The most significant discovery Herschel made on this voyage was the observation of Halley’s comet. He documented other major forces the comet was being subjected to other than gravity and calculated the one of the forces being from the sun, eventually known as solar wind. Another of his observations was that gas was evaporating from the comet. It would be 1847 when the results of this trip would be published. Four years later he returned to London to complete this research, but was distracted once again.

In a letter to his wife on January 22, 1839, a friend briefly commented on Louis Jacques Mande Daguerre’s experiments with the action of light. With a renewed interest, amazingly, Herschel was able to make photographs within a few days of reading the letter. As quickly as February 1, William Henry Fox Talbot visited Herschel. Based on his research in 1819, Herschel solved the problem of fixing that plagued early photographic experimenters. That same year and the following years of 1840 and 1842, Herschel published papers on photography. One of his most important papers, “On the Art of Photography; or the Application of the Chemical Rays of Light to the Purpose of Pictorial Presentation”, was read to the Royal Society on March 14, 1839. In this paper Herschel put to use the word “photography”, “emulsion”, “positive” and “negative”. Although the word “photography” was used as early as 1932 by Professor Stenger, it was Herschel’s paper that finally gave photography a common nomenclature. “Photography” is derived from Greek words that mean “light” and “writing”.

“By freely sharing this information with the early pioneers, Herschel provided the missing link in all their processes, of how to make images permanent. Herschel, with a volatile, soaring imagination, is an ideal of learning: He set aside nationalism; openly shared knowledge; did not patent his findings; and did not commercially exploit his discoveries” writes photo historian Robert Hirsch. In addition to his contribution of “hypo” and nomenclature, Herschel made several other important discoveries and foreshadowed, again, several processes.

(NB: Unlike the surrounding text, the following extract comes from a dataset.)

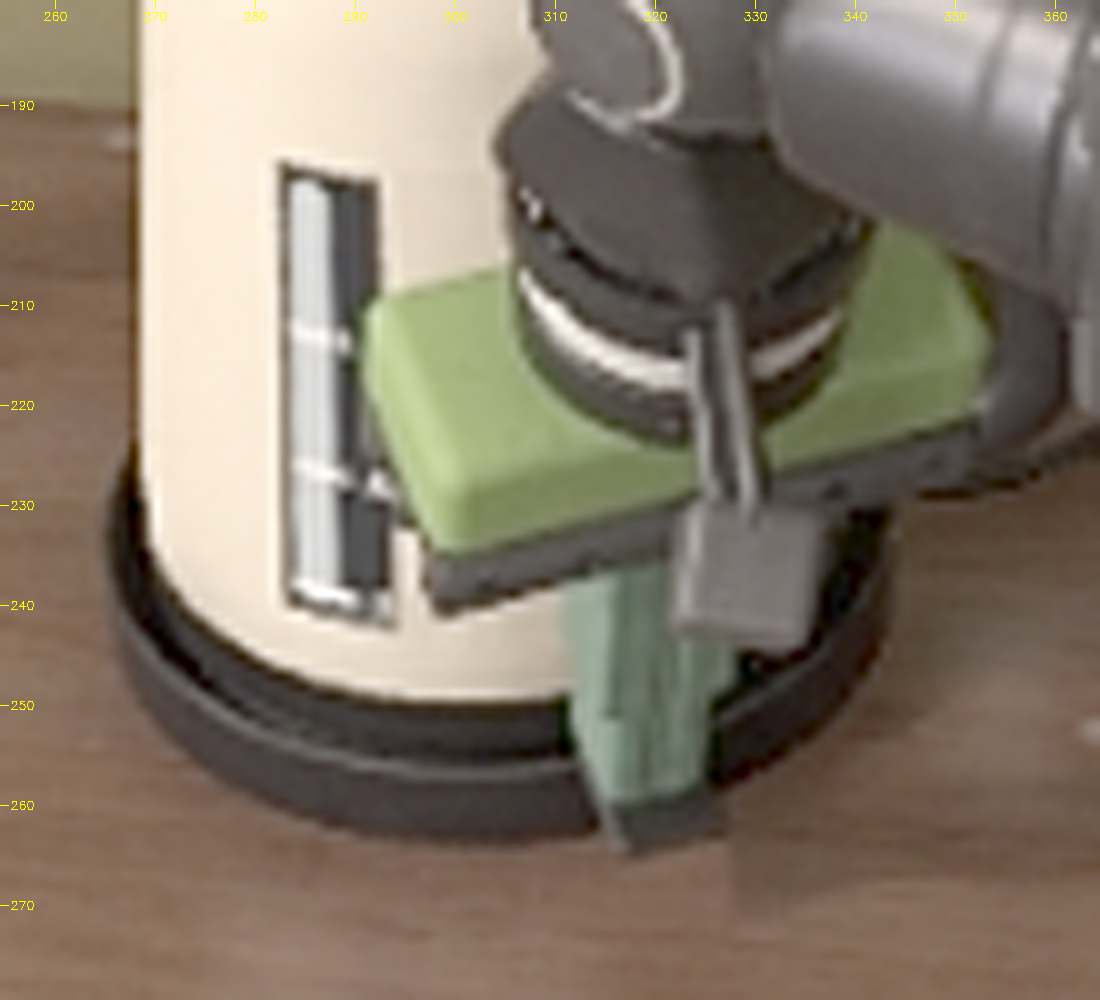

Before Bayard published his process, Herschel described a method of achieving direct positive photographs. He successfully experimented with photographs on glass as early as September 9, 1839. On this date he photographed his father’s 40-foot telescope and it is the earliest remaining photograph on glass to date. During this time he also suggested that the glass negative could be used to create positives, or it could be “smoked” or held against a black background to achieve a positive. Herschel also found that silver-bromide was extremely more light sensitive than any other silver salts. Also, Herschel discovered the Cyanotype. In June 1842 he published findings about the use of iron with light sensitive materials. This process was used extensively by his contemporary Anna Atkins, but lay somewhat dormant until 1881. It is widely used today. Also in 1842, Herschel experimented with sensitized plant juices that produced an image by bleaching out unused emulsion. Called the “anthotype” (derived from the Greek word that means “flower”) it did not have a practical exposure or development time. As quickly as he turned his attention to photography, it was turned away.

In 1842, Herschel began working for the Marischal College in Aberdeen and served as president of the British Association until 1845. These were difficult years for Herschel, he was scientist, not a businessman. By 1850 he grew weary of working with staff and the Treasury and retired. John Herschel continued his scientific research until his death on May 11, 1871 in Hawkhurst, Kent, England.